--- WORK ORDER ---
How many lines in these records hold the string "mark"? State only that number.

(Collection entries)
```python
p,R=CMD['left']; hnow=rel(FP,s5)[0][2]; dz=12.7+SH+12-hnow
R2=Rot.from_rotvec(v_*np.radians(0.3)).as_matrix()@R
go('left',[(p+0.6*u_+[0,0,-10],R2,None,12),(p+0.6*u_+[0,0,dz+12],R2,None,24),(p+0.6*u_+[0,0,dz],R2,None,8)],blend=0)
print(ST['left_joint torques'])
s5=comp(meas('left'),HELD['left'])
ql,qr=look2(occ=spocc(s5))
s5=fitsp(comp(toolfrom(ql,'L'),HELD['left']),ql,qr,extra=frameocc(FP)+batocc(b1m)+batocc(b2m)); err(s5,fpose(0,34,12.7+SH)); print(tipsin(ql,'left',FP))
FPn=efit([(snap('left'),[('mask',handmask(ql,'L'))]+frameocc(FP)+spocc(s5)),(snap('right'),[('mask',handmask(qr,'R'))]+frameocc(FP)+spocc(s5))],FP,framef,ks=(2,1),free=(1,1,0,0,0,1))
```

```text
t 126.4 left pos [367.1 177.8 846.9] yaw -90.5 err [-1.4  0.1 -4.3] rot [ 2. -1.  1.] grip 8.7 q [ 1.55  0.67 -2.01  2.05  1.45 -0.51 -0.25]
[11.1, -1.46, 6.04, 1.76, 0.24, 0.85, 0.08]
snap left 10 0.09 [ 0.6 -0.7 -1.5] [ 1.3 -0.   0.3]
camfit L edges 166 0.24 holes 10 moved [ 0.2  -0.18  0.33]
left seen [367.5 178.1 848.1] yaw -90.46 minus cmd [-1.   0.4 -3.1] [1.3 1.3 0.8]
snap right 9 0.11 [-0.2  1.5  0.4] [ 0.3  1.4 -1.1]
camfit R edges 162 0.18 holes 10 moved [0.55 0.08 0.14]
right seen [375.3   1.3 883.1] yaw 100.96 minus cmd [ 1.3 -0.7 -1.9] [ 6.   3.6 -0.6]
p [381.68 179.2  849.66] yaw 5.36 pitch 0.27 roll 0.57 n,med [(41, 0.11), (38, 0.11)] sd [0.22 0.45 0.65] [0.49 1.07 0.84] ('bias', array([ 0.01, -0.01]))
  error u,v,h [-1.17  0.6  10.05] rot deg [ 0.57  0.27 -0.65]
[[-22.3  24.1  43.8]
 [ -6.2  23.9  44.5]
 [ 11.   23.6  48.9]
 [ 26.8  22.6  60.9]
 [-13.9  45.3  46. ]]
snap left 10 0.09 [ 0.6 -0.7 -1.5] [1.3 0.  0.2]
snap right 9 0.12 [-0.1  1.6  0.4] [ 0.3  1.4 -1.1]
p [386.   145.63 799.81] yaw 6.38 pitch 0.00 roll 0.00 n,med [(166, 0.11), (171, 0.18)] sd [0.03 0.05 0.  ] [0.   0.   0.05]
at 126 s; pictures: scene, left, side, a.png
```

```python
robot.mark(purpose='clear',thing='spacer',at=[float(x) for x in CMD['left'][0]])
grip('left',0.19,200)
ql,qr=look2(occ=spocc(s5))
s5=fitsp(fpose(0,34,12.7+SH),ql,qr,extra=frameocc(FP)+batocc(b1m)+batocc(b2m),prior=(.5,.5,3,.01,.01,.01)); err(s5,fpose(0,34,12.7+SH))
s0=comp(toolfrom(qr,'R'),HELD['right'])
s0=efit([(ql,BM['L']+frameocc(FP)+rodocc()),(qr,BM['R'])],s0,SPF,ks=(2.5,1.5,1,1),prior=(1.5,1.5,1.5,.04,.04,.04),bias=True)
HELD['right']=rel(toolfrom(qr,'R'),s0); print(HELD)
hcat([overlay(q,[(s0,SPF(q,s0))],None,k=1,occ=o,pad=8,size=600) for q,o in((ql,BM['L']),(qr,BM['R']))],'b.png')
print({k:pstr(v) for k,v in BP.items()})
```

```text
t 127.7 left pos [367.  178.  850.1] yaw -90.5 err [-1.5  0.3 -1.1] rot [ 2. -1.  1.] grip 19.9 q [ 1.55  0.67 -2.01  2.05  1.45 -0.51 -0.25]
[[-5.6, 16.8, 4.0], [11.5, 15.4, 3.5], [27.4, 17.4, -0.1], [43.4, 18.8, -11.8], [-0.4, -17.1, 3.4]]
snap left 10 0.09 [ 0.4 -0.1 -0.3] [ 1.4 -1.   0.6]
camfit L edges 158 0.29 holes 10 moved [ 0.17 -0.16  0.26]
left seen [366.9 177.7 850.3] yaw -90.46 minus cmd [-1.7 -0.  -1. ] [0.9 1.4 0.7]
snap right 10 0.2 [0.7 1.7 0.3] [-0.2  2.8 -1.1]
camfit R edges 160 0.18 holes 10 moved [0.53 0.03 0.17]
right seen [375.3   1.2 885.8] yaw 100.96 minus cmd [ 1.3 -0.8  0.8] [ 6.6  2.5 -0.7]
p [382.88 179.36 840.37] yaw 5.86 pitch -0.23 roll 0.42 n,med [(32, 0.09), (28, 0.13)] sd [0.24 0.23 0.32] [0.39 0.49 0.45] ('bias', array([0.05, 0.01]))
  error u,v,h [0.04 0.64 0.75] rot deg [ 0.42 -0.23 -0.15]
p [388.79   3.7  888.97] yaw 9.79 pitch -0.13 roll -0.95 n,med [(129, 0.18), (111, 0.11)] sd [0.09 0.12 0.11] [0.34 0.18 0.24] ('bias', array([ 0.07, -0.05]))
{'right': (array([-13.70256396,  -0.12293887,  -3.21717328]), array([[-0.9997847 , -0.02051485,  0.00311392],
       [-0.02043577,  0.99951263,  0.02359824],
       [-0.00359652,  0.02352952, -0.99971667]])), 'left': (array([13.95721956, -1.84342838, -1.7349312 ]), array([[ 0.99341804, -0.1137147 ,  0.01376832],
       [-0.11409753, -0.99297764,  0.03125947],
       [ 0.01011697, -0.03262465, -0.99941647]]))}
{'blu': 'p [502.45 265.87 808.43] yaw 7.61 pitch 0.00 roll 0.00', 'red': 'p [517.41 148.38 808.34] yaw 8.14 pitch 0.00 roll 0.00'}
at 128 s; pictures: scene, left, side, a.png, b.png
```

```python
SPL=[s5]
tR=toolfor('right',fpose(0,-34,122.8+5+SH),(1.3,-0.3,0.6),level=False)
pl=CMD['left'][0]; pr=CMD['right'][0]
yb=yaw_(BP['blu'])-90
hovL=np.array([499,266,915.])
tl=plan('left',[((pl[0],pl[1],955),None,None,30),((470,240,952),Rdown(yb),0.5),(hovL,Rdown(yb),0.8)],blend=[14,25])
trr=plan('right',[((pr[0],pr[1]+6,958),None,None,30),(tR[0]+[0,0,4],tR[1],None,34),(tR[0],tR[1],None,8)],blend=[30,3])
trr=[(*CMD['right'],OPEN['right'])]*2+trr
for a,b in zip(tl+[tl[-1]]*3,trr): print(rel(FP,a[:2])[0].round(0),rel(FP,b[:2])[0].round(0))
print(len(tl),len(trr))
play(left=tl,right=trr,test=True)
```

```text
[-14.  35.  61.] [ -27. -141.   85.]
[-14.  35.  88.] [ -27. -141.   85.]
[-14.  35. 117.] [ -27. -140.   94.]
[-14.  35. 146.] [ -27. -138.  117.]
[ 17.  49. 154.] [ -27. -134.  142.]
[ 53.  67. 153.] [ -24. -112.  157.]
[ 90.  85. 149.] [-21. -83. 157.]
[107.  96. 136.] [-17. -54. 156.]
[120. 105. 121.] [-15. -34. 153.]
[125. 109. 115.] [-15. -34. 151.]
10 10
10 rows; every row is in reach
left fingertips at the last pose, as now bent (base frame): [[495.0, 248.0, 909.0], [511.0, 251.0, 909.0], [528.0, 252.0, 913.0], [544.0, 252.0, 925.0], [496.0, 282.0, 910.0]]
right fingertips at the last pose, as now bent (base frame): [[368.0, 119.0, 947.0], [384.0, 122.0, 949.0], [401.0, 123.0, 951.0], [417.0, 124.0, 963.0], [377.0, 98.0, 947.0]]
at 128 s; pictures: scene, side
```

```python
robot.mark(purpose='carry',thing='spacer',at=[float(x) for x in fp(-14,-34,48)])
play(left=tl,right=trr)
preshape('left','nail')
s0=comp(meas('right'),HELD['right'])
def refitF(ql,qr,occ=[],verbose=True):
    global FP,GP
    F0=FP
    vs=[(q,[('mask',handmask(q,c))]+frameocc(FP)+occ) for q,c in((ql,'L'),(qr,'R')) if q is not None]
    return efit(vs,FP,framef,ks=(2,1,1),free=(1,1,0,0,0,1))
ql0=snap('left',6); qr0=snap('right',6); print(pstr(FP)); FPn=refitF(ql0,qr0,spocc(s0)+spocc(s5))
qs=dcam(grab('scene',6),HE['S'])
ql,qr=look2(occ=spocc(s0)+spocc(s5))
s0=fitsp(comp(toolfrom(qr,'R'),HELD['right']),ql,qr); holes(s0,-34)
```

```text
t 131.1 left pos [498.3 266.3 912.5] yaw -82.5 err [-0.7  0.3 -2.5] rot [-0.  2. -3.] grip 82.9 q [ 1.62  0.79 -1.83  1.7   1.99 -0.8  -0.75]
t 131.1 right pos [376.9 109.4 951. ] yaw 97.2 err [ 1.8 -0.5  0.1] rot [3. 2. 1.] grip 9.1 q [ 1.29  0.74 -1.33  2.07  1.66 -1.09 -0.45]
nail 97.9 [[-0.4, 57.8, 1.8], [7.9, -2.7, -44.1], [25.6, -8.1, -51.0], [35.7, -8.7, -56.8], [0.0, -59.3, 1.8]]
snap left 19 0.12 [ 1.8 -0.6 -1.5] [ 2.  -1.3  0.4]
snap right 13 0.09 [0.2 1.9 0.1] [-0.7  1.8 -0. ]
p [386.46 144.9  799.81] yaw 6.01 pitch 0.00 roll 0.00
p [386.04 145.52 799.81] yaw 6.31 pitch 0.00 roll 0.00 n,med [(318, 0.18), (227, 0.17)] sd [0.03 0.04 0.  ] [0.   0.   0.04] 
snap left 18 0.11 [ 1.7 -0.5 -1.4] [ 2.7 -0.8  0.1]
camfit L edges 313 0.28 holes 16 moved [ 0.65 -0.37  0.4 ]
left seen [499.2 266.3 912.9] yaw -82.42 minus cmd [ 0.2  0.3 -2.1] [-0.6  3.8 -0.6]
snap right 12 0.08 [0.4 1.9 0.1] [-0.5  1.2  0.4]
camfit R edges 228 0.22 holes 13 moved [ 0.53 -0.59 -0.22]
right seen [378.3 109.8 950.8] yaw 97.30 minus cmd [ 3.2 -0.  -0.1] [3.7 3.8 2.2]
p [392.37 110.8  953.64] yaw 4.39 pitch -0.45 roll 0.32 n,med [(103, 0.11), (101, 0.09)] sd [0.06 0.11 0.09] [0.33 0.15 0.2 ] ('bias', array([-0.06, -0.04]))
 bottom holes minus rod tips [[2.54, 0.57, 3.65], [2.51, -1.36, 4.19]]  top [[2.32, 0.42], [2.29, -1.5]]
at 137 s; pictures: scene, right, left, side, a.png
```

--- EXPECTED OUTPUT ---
2